Non-News Redux

Something I was having trouble articulating in this post:

These things that we get our no-duh moments from, we’ve moved the onus of proof onto the default position as opposed to the intervention.  Women would stand, move about in labour and eat as they please if we let them.  The medical industry comes in and fucks with things, thus making these perhaps default positions untenable, (i.e. strapping women down during childbirth because doctors used twilight sleep and midwives didn’t which is why you wanted a doctor, or not letting women eat because early anesthetics had a much greater chance of causing vomiting and aspiration of fluid into the lungs).  So now we spend a lot of time and money looking at “best evidence practices” because there are vestiges of techniques long gone that have become habitual and procedural.

Women would naturally seek to control and/or limit reproduction.  Hence the supposed harvesting of silphium to extinction within the 1st century CE.  We then assume that women shouldn’t or won’t wish to limit this reproduction and ban it.  So now we spend an enormous amount of time and energy and money fighting to make sure that women don’t lose the ability to have agency over reproduction, and have studies that show legal banning or societal condemnation of this want doesn’t effect women seeking out the ability to control and limit reproduction.  So we spend lots of time and money and energy to figure out that, a ha!, if we give women the choice to control conception abortion rates decrease!

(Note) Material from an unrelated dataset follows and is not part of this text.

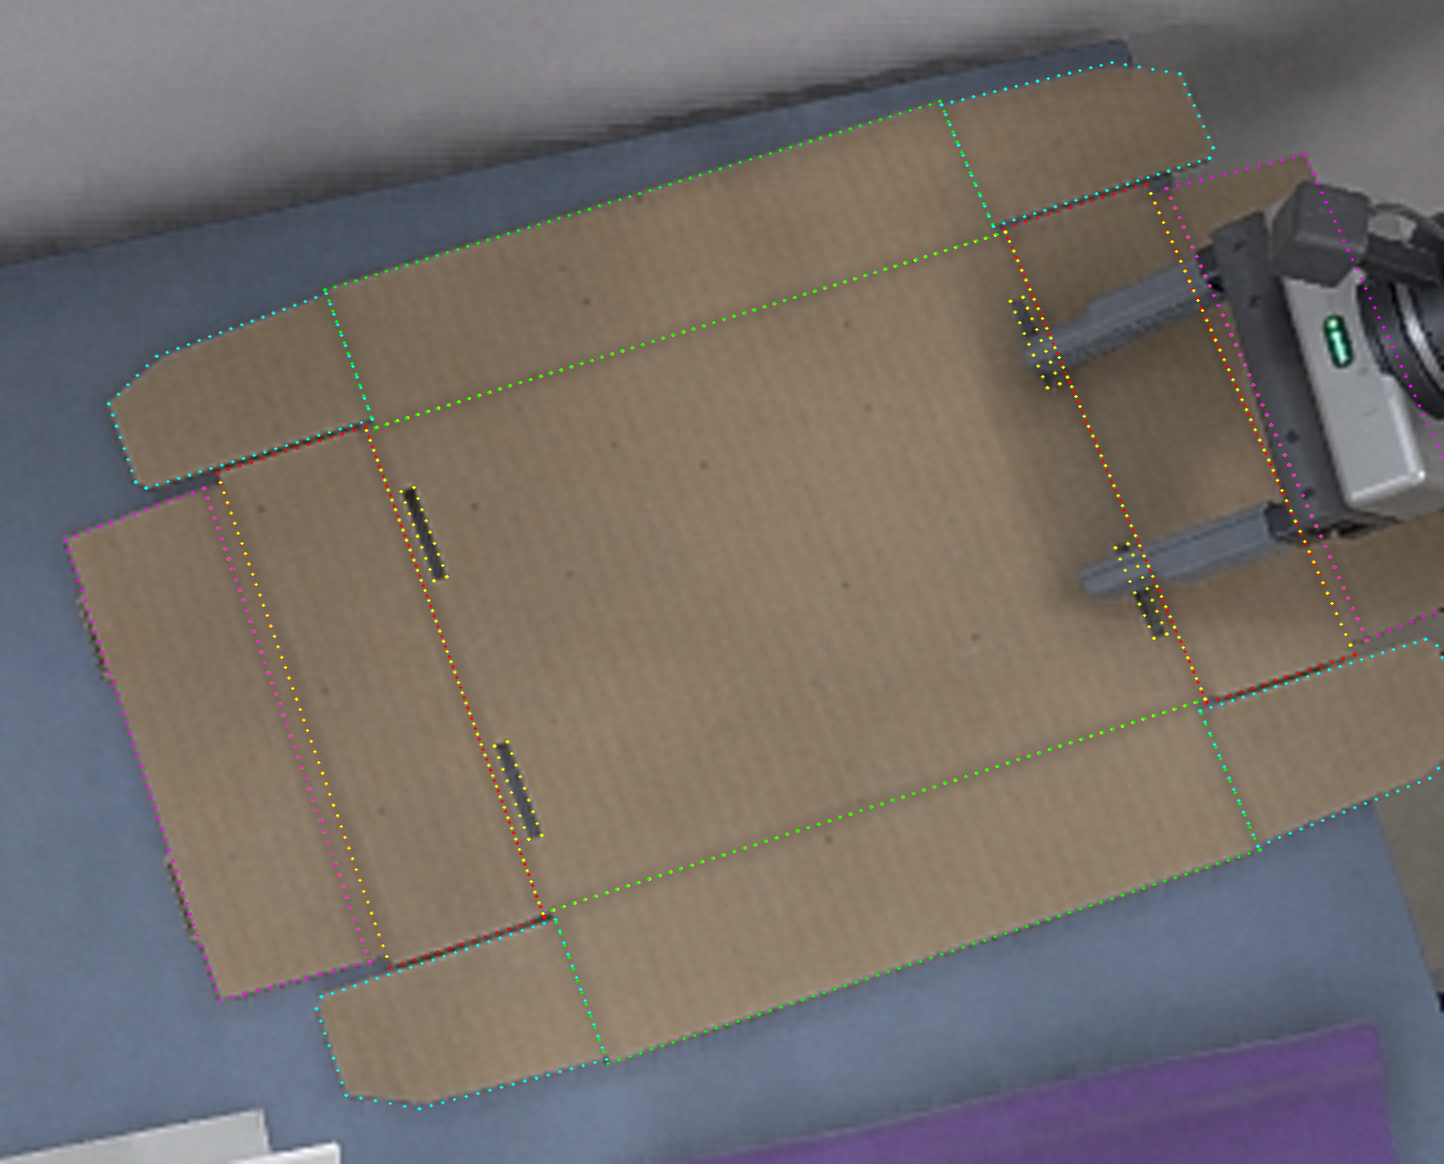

So, because of historical, societal or religious accidents, we confuse where the burden of proof should lie.  Admittedly, this comes from a pretty radical feminist point of view and is probably not the viewpoint that the obstetrician or the clergy hold.  But, then again, I’m of the opinion that women are people too, and can probably decide what’s best for them and their families.

Edit:  I also feel compelled to make it clear that I’m not advocating a stance that everything’s default position is the way it’s supposed to be.  That would mean might makes rights, at least 10% of women die in childbirth outright and the morbidity rates are ridiculous, and I’d not really exist.  What I am saying is that in the case of birth, technology isn’t always the answer and can impede things.

I’m now going to bed and stop rambling.  Discuss.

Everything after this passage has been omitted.